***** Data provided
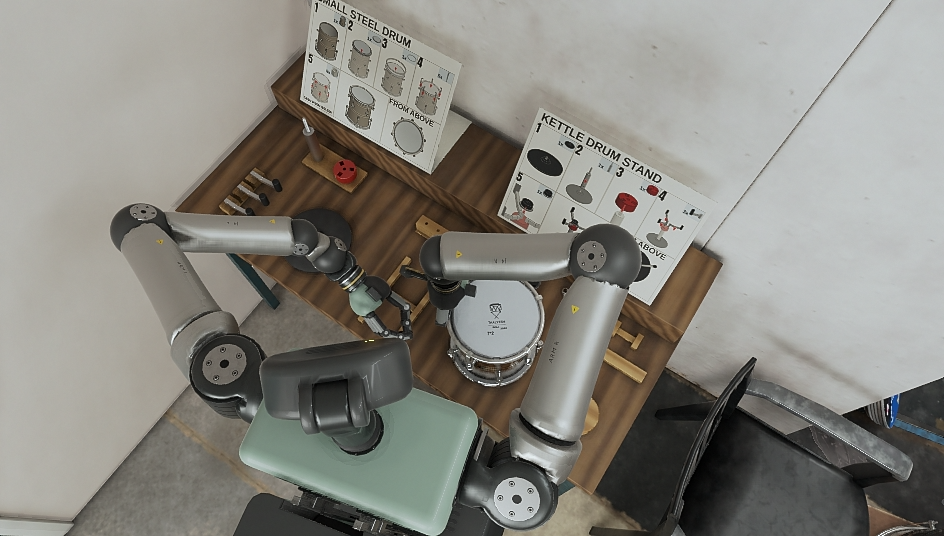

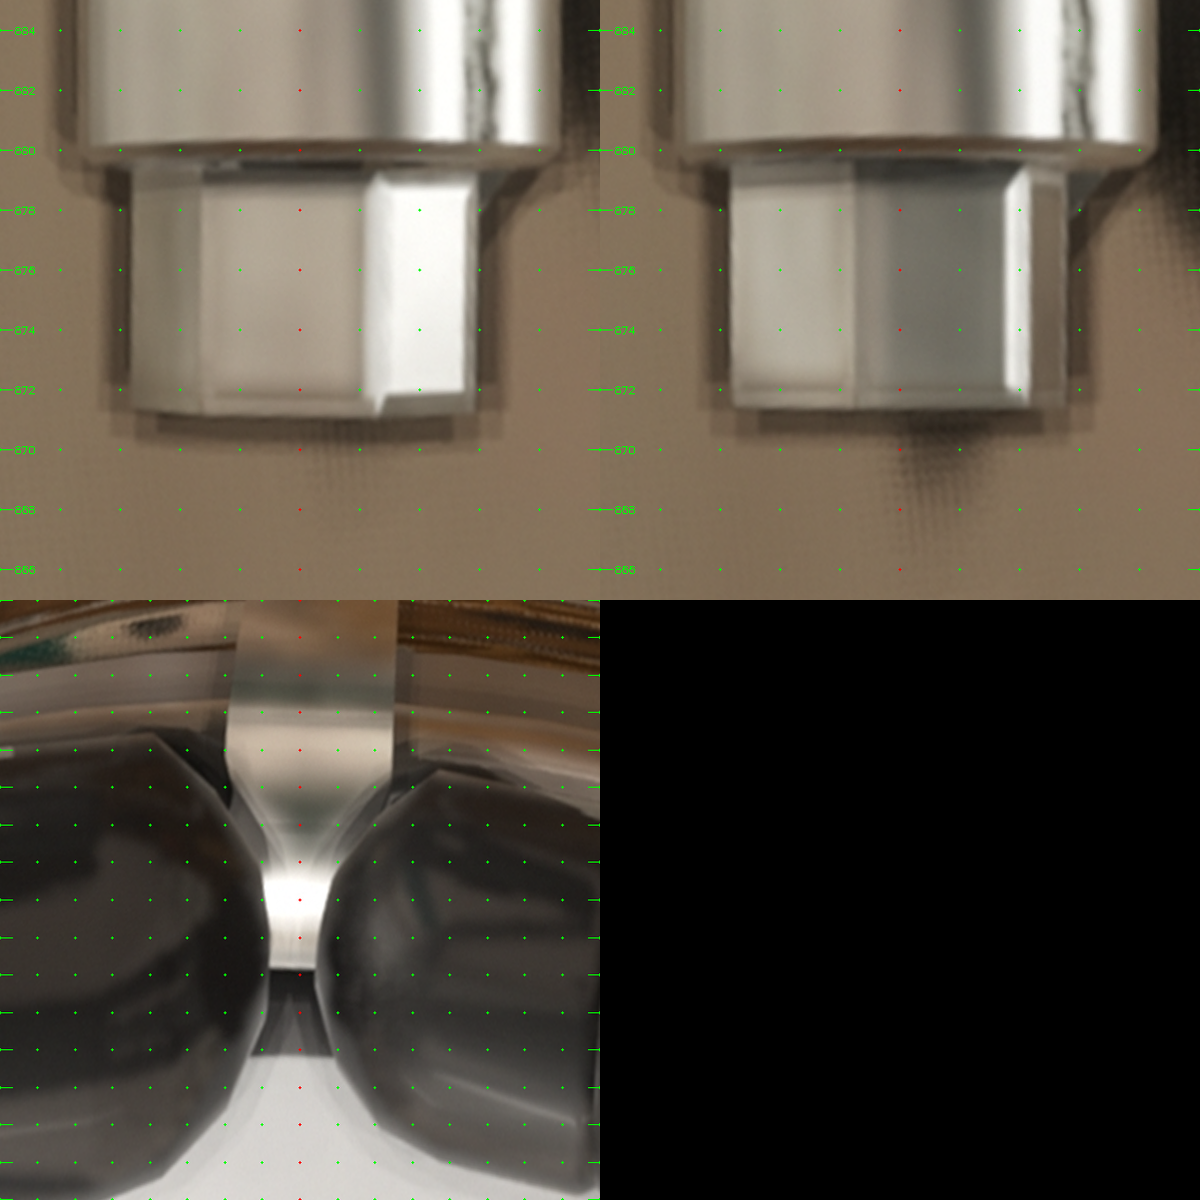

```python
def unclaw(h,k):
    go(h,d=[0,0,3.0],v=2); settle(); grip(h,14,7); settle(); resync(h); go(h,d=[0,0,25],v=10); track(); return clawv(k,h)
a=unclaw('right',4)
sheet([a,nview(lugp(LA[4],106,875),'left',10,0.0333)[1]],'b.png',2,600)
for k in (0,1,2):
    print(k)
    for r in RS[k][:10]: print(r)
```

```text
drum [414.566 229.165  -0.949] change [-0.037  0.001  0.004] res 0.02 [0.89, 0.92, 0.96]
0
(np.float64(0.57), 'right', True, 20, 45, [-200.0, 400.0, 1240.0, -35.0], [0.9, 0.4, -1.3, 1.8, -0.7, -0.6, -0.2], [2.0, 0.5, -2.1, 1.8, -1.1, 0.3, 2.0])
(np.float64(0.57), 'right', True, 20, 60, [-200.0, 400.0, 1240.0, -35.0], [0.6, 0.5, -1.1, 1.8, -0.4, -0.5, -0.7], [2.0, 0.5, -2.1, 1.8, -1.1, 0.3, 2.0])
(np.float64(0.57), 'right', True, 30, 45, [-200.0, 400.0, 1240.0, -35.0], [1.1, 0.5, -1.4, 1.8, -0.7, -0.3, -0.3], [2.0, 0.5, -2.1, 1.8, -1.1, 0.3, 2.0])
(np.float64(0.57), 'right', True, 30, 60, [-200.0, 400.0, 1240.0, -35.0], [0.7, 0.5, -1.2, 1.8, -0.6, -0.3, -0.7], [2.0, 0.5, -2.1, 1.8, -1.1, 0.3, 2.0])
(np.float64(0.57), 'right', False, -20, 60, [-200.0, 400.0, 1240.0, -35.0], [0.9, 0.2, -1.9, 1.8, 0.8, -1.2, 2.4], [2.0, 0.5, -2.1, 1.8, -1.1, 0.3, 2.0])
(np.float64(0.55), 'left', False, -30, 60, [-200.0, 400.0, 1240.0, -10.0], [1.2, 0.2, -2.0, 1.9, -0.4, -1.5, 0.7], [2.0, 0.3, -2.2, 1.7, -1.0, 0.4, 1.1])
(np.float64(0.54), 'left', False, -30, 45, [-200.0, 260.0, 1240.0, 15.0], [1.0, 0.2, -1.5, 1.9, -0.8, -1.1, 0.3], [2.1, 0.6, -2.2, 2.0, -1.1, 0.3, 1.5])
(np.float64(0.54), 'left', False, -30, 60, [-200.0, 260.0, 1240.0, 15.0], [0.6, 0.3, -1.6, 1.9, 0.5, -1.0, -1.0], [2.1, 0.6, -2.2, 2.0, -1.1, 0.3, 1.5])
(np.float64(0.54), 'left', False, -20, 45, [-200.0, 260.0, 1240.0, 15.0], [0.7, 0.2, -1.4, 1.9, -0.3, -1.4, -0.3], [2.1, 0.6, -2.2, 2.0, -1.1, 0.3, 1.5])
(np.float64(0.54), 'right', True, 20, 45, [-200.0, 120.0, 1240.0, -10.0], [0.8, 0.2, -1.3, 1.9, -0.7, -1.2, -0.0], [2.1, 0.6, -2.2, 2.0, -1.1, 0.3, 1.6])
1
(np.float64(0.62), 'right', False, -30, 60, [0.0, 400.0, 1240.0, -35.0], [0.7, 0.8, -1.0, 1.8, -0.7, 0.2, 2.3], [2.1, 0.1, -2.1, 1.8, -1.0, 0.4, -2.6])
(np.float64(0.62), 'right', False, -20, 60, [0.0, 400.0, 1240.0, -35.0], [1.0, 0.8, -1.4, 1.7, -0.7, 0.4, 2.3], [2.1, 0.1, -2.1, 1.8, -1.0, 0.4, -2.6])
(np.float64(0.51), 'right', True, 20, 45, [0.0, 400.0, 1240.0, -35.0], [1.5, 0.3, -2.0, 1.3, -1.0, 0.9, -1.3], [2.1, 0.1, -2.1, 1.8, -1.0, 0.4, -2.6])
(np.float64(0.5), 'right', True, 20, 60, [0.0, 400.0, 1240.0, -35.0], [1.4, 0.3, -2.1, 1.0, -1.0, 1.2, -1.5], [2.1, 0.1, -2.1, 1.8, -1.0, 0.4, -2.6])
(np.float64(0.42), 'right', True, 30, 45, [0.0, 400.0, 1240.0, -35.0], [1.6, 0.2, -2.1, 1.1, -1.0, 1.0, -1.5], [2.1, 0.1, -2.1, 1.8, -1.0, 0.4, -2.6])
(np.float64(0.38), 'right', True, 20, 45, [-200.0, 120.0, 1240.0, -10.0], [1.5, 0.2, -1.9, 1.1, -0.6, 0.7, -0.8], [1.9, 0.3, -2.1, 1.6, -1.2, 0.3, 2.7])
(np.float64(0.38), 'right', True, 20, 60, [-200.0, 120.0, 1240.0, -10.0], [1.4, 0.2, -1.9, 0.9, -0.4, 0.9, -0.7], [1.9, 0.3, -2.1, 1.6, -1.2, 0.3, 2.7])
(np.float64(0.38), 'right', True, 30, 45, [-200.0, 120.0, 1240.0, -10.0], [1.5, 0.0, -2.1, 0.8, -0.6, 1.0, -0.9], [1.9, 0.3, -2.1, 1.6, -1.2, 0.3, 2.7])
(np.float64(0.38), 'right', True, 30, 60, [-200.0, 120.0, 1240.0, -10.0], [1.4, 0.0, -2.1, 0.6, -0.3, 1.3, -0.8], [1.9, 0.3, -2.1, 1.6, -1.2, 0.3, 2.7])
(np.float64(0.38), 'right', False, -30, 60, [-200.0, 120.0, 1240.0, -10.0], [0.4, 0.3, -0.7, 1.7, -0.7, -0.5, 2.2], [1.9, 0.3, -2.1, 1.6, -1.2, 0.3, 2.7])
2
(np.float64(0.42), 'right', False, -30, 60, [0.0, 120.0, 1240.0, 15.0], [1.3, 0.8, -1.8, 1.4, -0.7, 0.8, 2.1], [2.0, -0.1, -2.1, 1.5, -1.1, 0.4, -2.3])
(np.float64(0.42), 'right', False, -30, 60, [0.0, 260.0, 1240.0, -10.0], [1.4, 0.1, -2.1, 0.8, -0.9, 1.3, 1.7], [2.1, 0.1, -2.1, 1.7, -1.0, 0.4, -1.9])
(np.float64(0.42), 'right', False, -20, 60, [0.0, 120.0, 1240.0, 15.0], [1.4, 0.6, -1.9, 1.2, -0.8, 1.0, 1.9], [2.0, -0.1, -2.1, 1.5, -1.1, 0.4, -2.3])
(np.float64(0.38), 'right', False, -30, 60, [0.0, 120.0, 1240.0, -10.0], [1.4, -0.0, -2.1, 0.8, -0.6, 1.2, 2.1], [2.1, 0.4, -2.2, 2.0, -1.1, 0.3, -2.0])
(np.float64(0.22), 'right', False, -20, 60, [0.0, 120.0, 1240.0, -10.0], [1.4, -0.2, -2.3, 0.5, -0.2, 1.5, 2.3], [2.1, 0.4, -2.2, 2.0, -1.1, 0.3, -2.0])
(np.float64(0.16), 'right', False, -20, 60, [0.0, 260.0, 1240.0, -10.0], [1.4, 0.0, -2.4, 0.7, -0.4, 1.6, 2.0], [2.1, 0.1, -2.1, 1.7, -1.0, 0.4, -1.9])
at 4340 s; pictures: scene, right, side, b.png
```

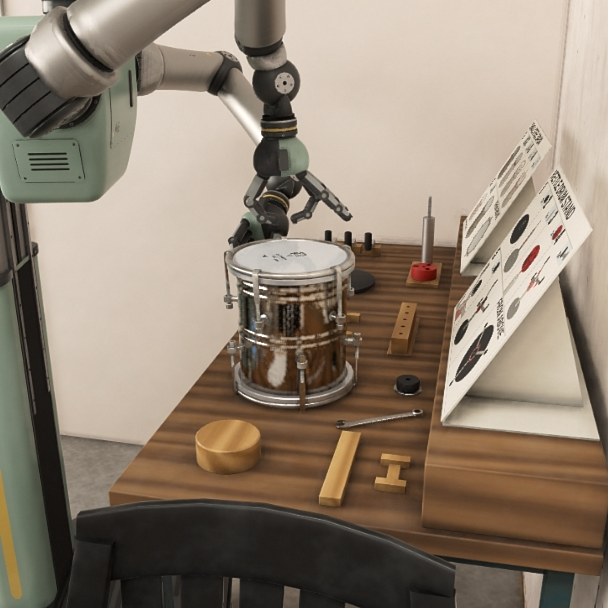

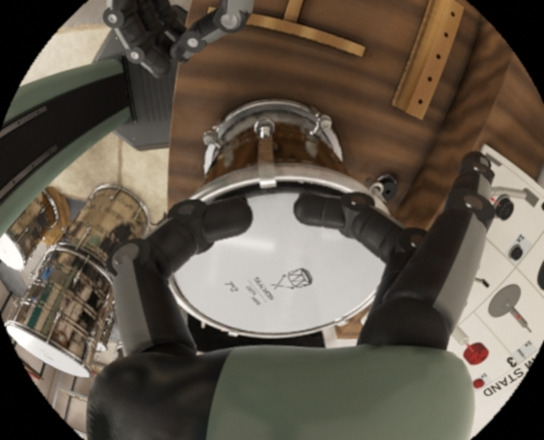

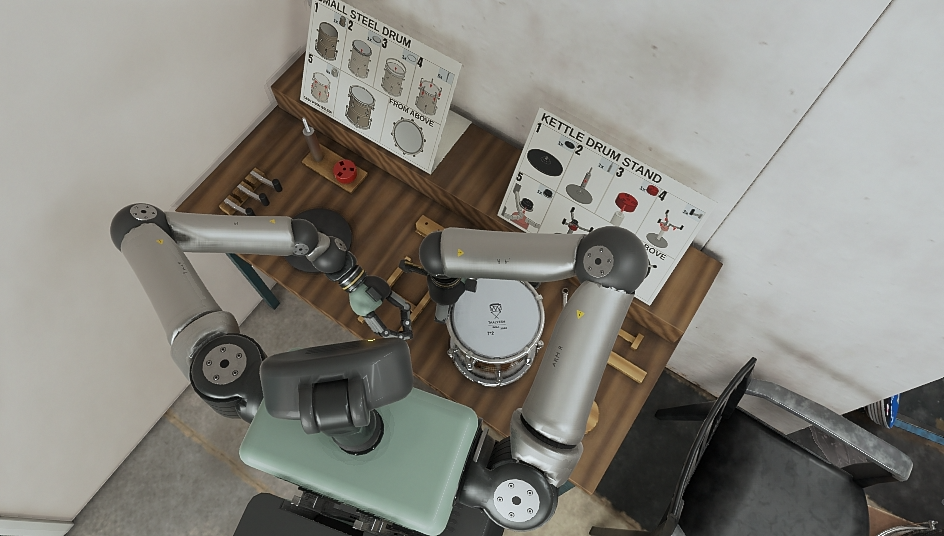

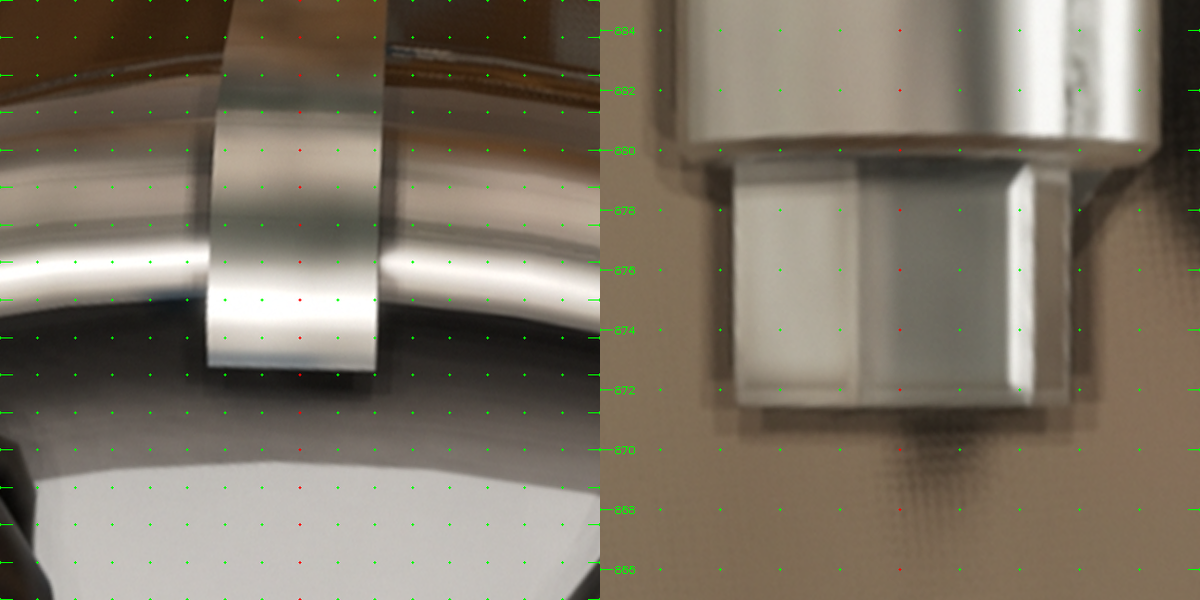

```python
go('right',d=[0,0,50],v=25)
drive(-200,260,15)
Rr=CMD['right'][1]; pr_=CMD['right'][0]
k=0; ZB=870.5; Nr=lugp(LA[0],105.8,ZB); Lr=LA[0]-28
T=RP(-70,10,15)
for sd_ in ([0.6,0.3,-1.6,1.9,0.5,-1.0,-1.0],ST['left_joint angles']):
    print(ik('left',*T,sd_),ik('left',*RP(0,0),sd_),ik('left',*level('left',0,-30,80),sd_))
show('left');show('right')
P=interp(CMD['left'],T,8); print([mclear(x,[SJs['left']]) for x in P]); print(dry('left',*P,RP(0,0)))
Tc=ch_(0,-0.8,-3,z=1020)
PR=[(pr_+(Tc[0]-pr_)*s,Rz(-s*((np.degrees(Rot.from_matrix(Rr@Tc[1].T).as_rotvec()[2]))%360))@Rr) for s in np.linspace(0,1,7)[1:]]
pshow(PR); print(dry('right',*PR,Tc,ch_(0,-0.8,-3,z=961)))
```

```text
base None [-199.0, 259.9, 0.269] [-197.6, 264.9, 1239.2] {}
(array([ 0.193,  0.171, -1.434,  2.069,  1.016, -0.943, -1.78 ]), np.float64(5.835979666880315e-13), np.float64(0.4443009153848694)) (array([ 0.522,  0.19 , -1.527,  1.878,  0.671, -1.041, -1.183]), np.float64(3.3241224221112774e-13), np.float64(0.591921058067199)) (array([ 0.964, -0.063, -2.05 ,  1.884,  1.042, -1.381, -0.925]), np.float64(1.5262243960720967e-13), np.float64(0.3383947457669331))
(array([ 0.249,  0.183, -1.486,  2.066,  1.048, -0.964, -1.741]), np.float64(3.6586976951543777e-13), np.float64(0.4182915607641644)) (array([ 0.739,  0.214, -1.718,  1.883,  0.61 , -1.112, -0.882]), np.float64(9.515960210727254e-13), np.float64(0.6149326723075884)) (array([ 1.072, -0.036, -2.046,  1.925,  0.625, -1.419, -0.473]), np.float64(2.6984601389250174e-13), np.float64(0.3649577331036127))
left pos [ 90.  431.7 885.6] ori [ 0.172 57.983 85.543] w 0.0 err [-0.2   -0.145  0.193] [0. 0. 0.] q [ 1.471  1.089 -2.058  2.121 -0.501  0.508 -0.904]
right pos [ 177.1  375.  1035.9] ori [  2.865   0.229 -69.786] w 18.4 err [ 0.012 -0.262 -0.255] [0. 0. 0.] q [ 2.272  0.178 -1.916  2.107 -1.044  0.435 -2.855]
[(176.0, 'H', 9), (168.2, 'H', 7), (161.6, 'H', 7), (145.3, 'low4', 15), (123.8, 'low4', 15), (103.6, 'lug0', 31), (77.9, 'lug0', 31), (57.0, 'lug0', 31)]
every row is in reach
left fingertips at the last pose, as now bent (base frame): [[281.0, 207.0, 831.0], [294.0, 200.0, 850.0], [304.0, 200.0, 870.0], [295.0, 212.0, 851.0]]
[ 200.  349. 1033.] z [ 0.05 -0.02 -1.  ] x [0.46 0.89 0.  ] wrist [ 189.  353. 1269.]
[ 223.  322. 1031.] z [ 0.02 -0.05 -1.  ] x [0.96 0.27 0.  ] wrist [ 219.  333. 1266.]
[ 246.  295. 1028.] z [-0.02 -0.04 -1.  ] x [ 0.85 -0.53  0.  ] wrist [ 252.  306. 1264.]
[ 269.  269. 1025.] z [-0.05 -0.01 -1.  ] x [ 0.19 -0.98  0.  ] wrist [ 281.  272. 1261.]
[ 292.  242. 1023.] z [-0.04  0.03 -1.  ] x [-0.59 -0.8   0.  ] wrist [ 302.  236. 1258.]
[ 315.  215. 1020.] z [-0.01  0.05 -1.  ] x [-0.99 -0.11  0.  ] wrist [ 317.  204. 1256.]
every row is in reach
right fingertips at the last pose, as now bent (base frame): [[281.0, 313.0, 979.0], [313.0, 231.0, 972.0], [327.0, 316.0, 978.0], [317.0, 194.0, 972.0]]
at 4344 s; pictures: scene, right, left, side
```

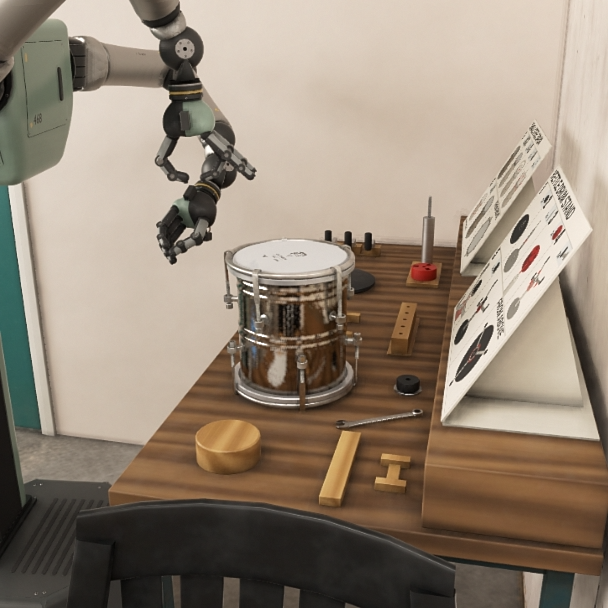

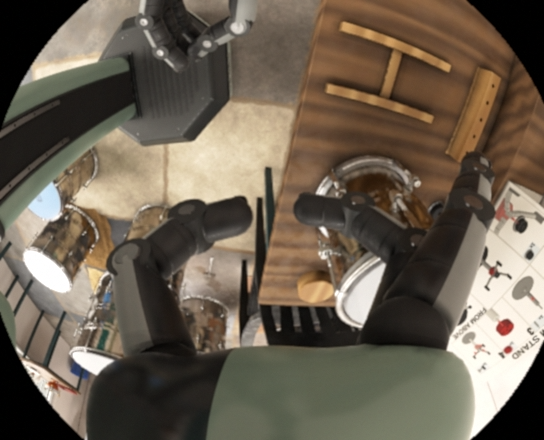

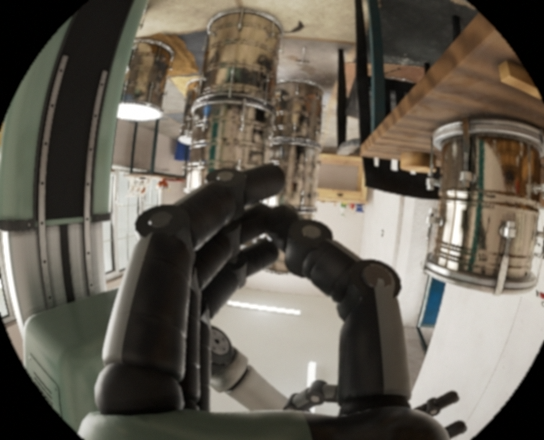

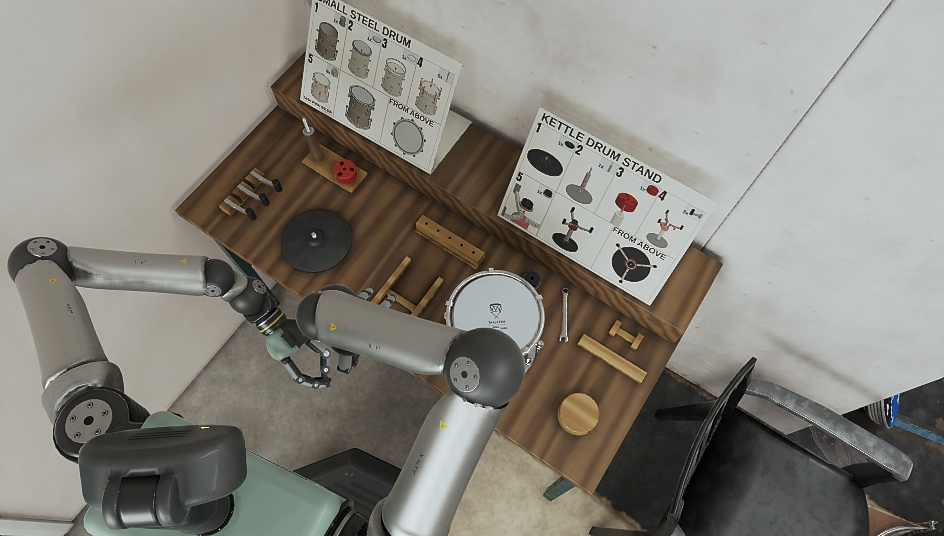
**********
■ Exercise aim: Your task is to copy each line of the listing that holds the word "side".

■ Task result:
at 4340 s; pictures: scene, right, side, b.png
at 4344 s; pictures: scene, right, left, side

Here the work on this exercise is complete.